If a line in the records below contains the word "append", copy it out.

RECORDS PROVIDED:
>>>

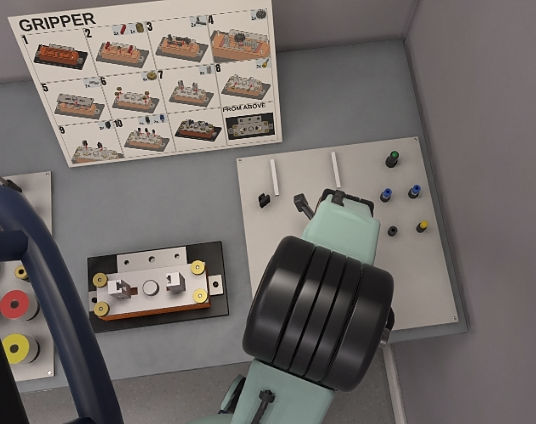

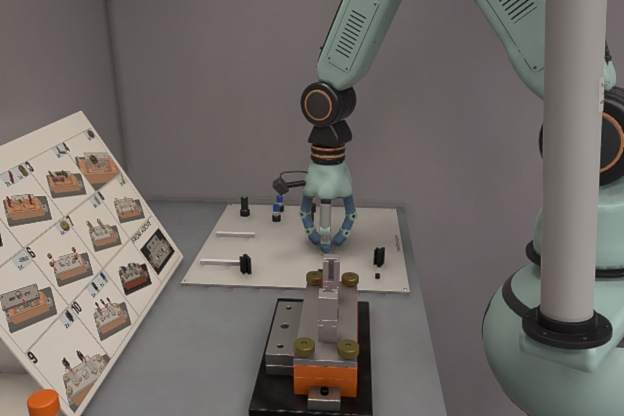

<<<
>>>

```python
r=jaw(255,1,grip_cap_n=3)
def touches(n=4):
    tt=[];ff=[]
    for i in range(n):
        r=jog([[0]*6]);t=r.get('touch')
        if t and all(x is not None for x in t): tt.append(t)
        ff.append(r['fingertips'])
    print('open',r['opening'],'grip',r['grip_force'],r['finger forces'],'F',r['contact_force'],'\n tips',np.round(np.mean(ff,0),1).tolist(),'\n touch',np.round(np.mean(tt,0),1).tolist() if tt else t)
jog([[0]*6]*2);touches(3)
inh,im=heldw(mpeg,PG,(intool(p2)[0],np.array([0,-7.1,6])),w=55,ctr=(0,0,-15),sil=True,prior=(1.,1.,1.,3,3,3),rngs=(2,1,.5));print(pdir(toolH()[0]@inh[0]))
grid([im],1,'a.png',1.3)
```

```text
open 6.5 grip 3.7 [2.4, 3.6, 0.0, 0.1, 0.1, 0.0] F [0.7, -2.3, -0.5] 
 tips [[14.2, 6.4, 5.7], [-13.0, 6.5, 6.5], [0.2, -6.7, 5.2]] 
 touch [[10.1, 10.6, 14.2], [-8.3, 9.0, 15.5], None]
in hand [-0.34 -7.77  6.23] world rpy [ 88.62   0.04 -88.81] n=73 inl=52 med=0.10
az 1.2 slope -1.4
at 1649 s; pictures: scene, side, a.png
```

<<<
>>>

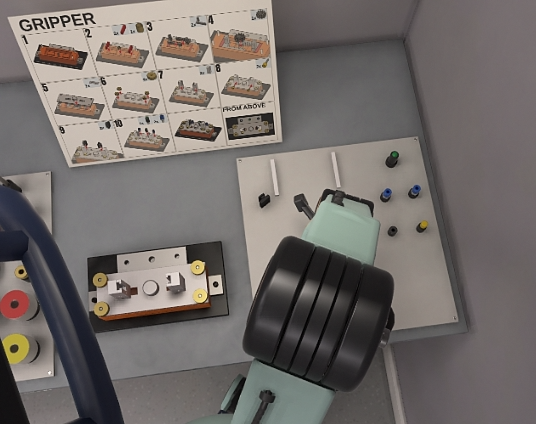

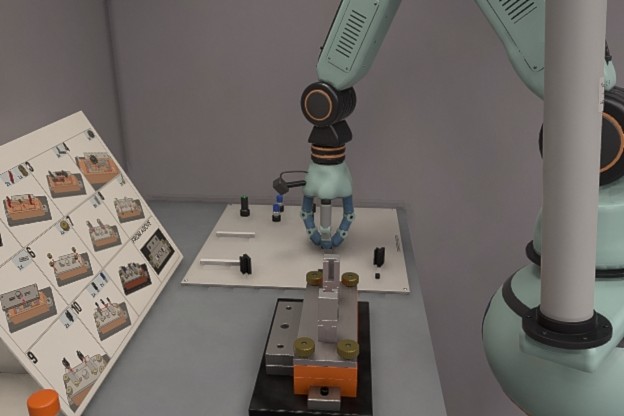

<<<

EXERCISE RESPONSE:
        if t and all(x is not None for x in t): tt.append(t)
        ff.append(r['fingertips'])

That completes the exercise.